Putnam - 400 YearsI was reminded today of a remarkable chapter in James R. Moore’s The Post-Darwinian Controveries (1979). Moore argues that the “military metaphor perverts historical understanding with violence and inhumanity, by teaching one to think of polarity where there was confusing plurality, to see monolithic solidarity where there was division and uncertainty, to expect hostility where there was conciliation and concord.”

I was searching “freethought” on the Internet Archive when the first hit that came up was Samuel P. Putnam’s 400 Years of Freethought, published by the “The Truth Seeker Company” in 1894. The book begins with a proem on “Freethought—Past, Present, and Future.” For the “past,” the proem begins with Bruno, “looking forth with eyes of fire,” who was “martyred” for revealing “Science’ fearless path.” The proem transitions to the “present” with Robert Ingersoll (1833-99), the “great agnostic” of the United States, before finally concluding with the “child” of the “future,” the “tiny prophet of untraveled years.”
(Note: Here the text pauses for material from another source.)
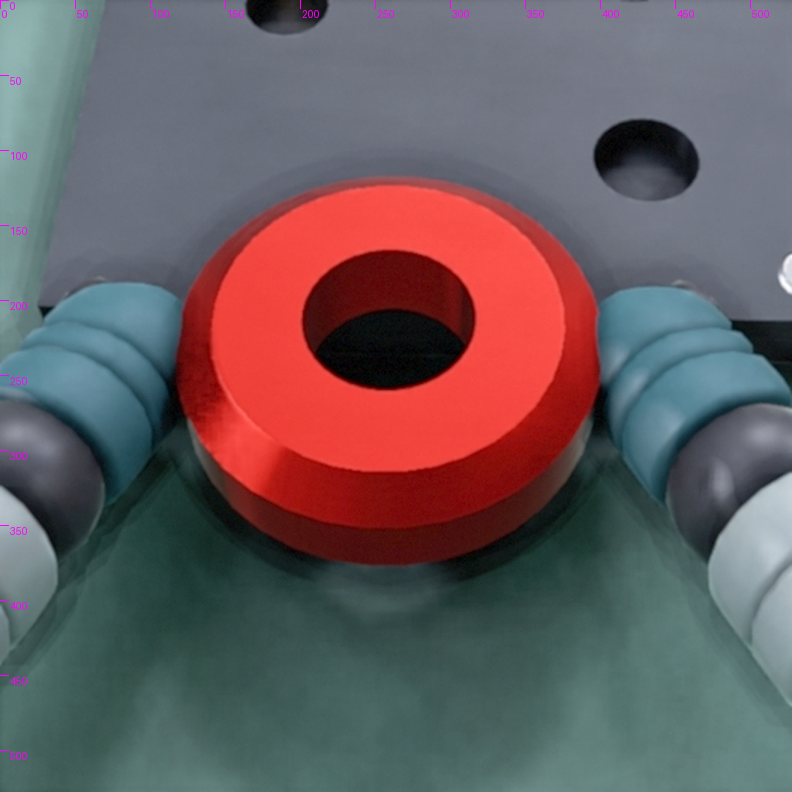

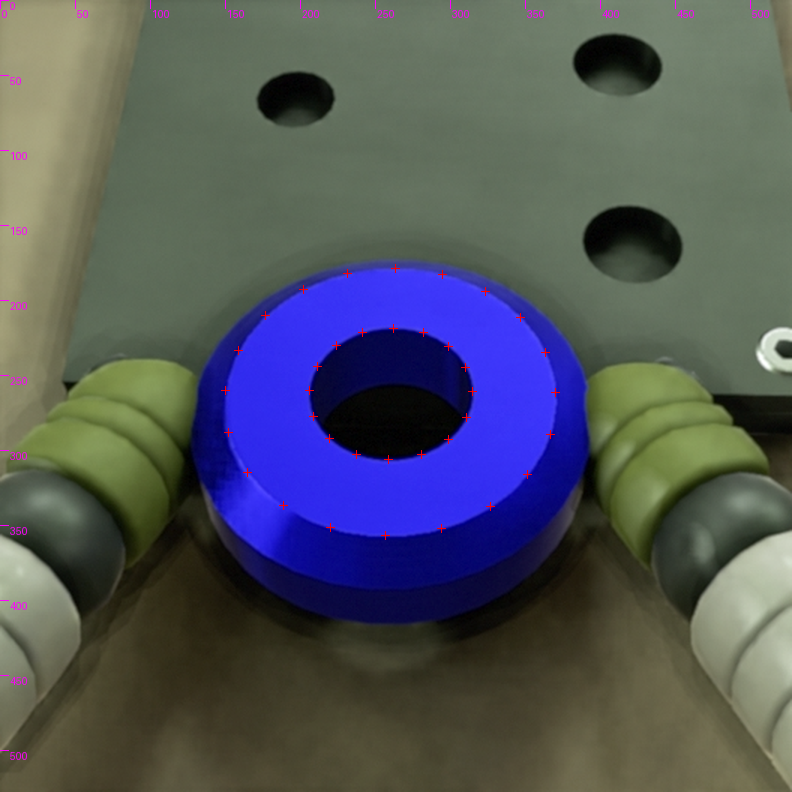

The first chapter remarks that “through darkness and struggle; through bloody war; through torture and terror, through superstition, ignorance, and tyranny, Freethought has steadily pushed onward, with true Promethean fire, with the torch of reason, with undaunted face, with unreceding step, until now it leads the world with victorious colors.” Riveting stuff.

After delineating what, exactly, Freethought is, Putnam in the following chapter highlights the “three voyages” of Columbus, Vasco de Gama, and Magellan. It is not long before Putnam claims that Columbus “gave almost undeniable proof that the earth was not flat, as it was declared to be by the standard theology of the church.” Although himself not a freethinker, Columbus, according to Putnam, “was certainly a heretic in action.”

All this is familiar territory. Indeed, Putnam references John William Draper several times, and likely borrowed themes and ideas from some of Andrew Dickson White’s periodical publications. What is interesting about Putnam is that he was a seminary student in Chicago in the 1860s, preached as a Congregational minister, converted to Unitarianism 1870s, and then renounced Christianity shortly thereafter. In 1887 he established the Journal of Freethought and became the author of numerous books attacking Christianity and religion in general. He was not simply anti-Catholic. In chapter five of 400 Years of Freethought he proclaimed that the Reformation marked “an epoch in human progress.” But quickly qualifies: “it soon reached its culmination and ceased to be of any benefit.”

What happened to Samuel Putnam? I do not know enough about him to make any definitive claims, but surely he was part of the “warfare’s toll on historical interpretation.”